May 12, 2023 | ARTS & ENTERTAINMENT | By Jan Alfaro
Eartheater, a.k.a. Queens-based artist Alexandra Drewchin, is an alien and fashion muse on the rise. Her music can be described as industrial-spiked pop, yet simplifying her music into a genre, even a niche one, is a disservice and impossible as it requires the precedence of at least two adjectives. Records are ephemeral, rich, emotional, sexy, and out of this world, seemingly an easy task for her to dive deep into her thoughts and create music that sounds raw and innovative.
Born in Pennsylvania to a Russian dad and English mother, homeschooled by her mother after her parents divorced at a young age, and raised very strict orthodox Christian, her upbringing seems contradictory to the provocative and experimental music that she releases. Though, she says her eccentricity and constant defiance of expectations is in part due to growing up on a farm with sheep, horses, chickens, and a limited social life. This chronic loneliness has forced her to have a very overactive imagination, she reflects.
While homeschooled, arts were a main focus. Drewchin first learned the piano and then violin at age 12, only to quit a year later. She couldn’t stay away from music though. When she entered public high school as a sophomore, she was introduced to new music through peers including Lil’ Kim and Cocteau Twins. Always surrounded by sound, Drewchin eventually learned the guitar. Upon finishing high school at the age of 17, she moved to New York as a planned gap year before attending art school; her schooling came to an end after getting scouted a year later by soul singer Roberta Flack who became her mentor for all things music industry.

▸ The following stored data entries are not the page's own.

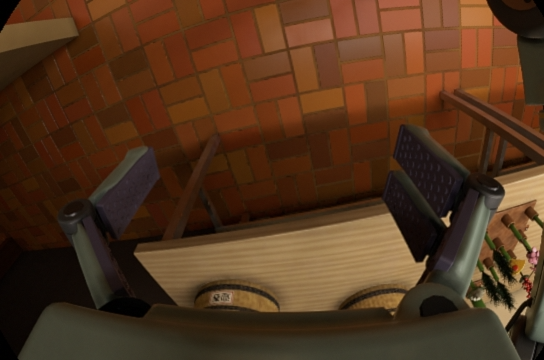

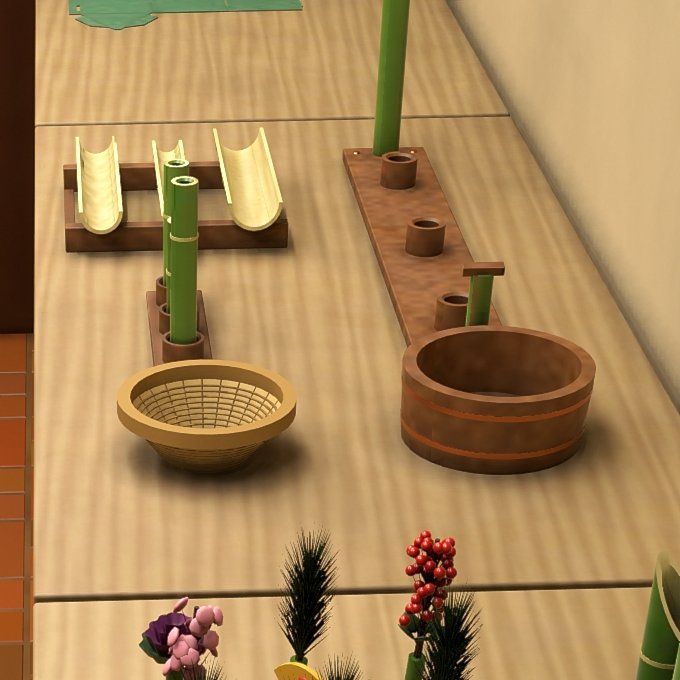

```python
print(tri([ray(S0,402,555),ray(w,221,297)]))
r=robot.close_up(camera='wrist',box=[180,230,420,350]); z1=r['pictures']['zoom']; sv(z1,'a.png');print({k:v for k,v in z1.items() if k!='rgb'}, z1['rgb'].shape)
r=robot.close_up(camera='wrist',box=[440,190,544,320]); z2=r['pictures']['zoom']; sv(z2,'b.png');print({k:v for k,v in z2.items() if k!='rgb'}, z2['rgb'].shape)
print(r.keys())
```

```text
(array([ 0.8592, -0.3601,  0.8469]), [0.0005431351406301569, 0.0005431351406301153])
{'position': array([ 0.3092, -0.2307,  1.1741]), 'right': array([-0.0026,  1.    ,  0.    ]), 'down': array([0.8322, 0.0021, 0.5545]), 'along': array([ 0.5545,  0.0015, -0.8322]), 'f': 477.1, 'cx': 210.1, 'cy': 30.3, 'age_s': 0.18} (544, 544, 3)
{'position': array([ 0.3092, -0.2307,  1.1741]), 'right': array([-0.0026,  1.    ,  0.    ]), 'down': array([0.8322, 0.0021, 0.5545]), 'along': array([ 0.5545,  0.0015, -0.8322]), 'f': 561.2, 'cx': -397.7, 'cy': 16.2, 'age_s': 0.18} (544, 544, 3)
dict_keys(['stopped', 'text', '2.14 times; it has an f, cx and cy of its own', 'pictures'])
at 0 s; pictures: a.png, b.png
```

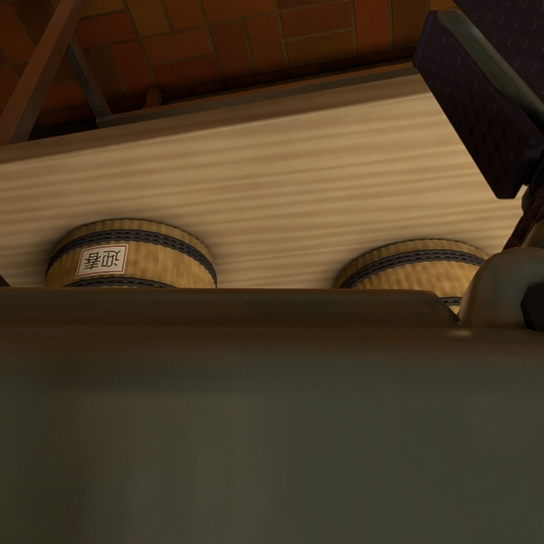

Far from living a glamorous life, Drewchin couch-surfed and eventually lived in a building where water would pour onto her bed from a crack in the window and pots had to be laid out to catch excess water. Aside from her living situation, she was surrounded by creative and thought-provoking friends who inspired her to start creating the music that she first put out.
As a singer, songwriter, composer, and poet, Drewchin uses orchestral sounds that are layered with various octaves of vocals, something of incredible talent. In this way, her sounds are classical yet experimental and contemporary as she incorporates atypical and surprising mediums to create a sonic tapestry.
Various ventures include velvety rhythms, harp and guitar arpeggios, dissonating violin strings, and high notes with an assortment of superimpositions that culminate whale-sounding harmonies. Her image is particularly curated to provoke a high sex appeal, most of the time feeling gooey in a sensual way (think the fashion brand Mugler, which Drewchin has walked and created musical projects for). Because of her strong creative direction, she has attracted other high-end brands like Chanel and Proezna Schouler.
Releasing her first solo music in 2015, the pseudonym Eartheater was inspired by Gabriel García Márquez’s novel, “One Hundred Years of Solitude,” where a young girl eats dirt to pacify her anxiety. Her debut album “Metalepsis” was well-received and quickly followed by her second record, “RIP Chrysalis,” released only eight months later. It was her third studio album, “Irisiri,” that proved to be her breakout. The album opener “Peripheral” has been described as “a mesmerizing harp sequence that segues into an explosion of pixelated electronic sludge, wilting like flowers, sighing like computer exhaust.” Accurate, in my opinion.
Then in 2019, she released her third studio album, “Trinity,” which contains the first track I heard by her, “Supersoaker.” The album is filled with strip-club slow jams and includes additional personal favorites, “Spill the Milk” and “High Tide.” One year later, she released her fourth studio album, “Phoenix: Flames Are Dew Upon My Skin,” which contains the second song I heard and probably my favorite, “Below The Clavicle.” I don’t really know how to describe this song and I read a review saying it gives folky indie vibes, but it doesn’t, so I’d just say it’s soothing and jarring in its soft vocals and anatomical references.
During the first COVID-19 lockdown year, Drewchin reworked an ambient version of the 2019 album, proving her deviant range in musical genres. She’s currently been in the works of completing two records, “Powder” and “Aftermath,” which have been delayed due to her keen sense of perfecting the sounds.
As a musical provocateur and fashion icon, Eartheater’s growth has been one similar to the metamorphosis of a butterfly. Said herself with her two unreleased projects, they are supposed to represent the parts of mutation, the moment right before entering a chrysalis and the moments during it. This representing such a small and specific point in a butterfly’s life cycle, Eartheater acknowledges and conceptualizes the growth she has undergone and will undergo as an artist. So, keep an eye out. The associated playlist includes Eartheater-esque songs that I love – one of my favorite types of music to listen to – so enjoy.